Enhancement of Engine Onflow Conditions Using Vortex Generators within Curved Intake Channels

The design constraints for air intakes of unmanned combat aerial vehicles (UCAVs) or manned combat aircrafts have been tightened and partially changed over the last decade. New requirements in regard to infrared and radar signature have a crucial impact on the aerodynamic shape of air intakes and their integration in the aircraft system. Especially radar signature is the reason why submerged air intakes are preferred solutions, in fact backscattering is lowered. From the aerodynamic point of view partially submerging of air intakes can lead to short S-shaped ram air intake channels due to a limited integration space for engines and auxiliary systems. The benefit is a further reduction of radar signature, unfortunately, a short S-shape of the intake channel has a severe impact on the onflow conditions for the engine. A strong inhomogeneity in regard to vortices and related total pressure can be observed at the aerodynamic interface plane (AIP), the engine throat plane.
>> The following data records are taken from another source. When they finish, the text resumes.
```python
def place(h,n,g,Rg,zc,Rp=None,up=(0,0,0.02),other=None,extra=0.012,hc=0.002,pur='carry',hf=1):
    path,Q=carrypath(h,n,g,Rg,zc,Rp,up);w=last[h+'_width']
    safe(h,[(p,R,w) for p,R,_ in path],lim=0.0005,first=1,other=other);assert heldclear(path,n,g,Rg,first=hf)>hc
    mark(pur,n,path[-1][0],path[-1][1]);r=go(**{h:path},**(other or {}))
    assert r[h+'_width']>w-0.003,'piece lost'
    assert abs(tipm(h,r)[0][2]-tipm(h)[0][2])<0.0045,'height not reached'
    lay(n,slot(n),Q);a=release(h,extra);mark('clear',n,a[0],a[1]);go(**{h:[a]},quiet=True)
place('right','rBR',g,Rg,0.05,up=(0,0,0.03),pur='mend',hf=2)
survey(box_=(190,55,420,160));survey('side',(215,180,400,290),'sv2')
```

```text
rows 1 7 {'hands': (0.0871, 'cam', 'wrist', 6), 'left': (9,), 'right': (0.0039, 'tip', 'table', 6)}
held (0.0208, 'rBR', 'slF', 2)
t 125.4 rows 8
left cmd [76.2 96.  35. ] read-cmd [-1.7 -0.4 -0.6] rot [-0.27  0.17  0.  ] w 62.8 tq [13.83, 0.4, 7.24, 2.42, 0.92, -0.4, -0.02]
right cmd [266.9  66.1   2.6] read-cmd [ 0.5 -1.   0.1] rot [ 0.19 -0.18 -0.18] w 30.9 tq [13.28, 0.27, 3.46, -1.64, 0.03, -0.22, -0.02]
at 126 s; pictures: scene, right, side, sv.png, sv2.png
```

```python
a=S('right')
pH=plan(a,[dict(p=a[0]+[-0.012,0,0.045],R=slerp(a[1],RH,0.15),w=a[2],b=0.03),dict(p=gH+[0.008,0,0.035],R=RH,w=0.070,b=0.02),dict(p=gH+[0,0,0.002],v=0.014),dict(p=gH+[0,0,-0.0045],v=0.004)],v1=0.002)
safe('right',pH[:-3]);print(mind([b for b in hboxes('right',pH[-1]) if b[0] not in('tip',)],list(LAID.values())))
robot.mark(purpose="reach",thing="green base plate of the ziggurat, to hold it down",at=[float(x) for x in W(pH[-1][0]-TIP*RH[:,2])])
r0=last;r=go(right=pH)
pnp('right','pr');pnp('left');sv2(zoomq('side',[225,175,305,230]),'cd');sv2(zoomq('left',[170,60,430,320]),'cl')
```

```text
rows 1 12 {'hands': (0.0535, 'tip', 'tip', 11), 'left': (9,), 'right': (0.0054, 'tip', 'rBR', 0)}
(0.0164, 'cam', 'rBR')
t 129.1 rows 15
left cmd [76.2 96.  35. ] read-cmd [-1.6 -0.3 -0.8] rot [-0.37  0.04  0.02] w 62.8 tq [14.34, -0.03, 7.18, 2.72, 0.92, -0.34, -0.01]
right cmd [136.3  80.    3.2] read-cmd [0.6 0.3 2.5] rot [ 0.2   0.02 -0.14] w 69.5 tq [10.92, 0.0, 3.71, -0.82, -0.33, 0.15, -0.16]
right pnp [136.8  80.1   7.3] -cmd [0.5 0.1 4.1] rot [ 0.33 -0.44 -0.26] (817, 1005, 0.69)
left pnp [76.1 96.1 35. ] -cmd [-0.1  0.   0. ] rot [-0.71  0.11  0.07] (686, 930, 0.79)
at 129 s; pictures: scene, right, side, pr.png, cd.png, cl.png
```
Beside Dean-like vortices additional flow separation inside the S-duct might occur. These effects are enforced at transonic flow conditions, in particular shocks are changing the boundary layer thickness in front of the intake. Moreover, maneuvers can lead to the occurrence of additional leading edge vortices or to a strong displacement of existing vortices. All those can lead to a dramatically changed air intake in flow situation, under which flow separation in the S-duct change the pressure distribution at the engine throat plane in a way that the homogeneity will decrease the performance of the engine.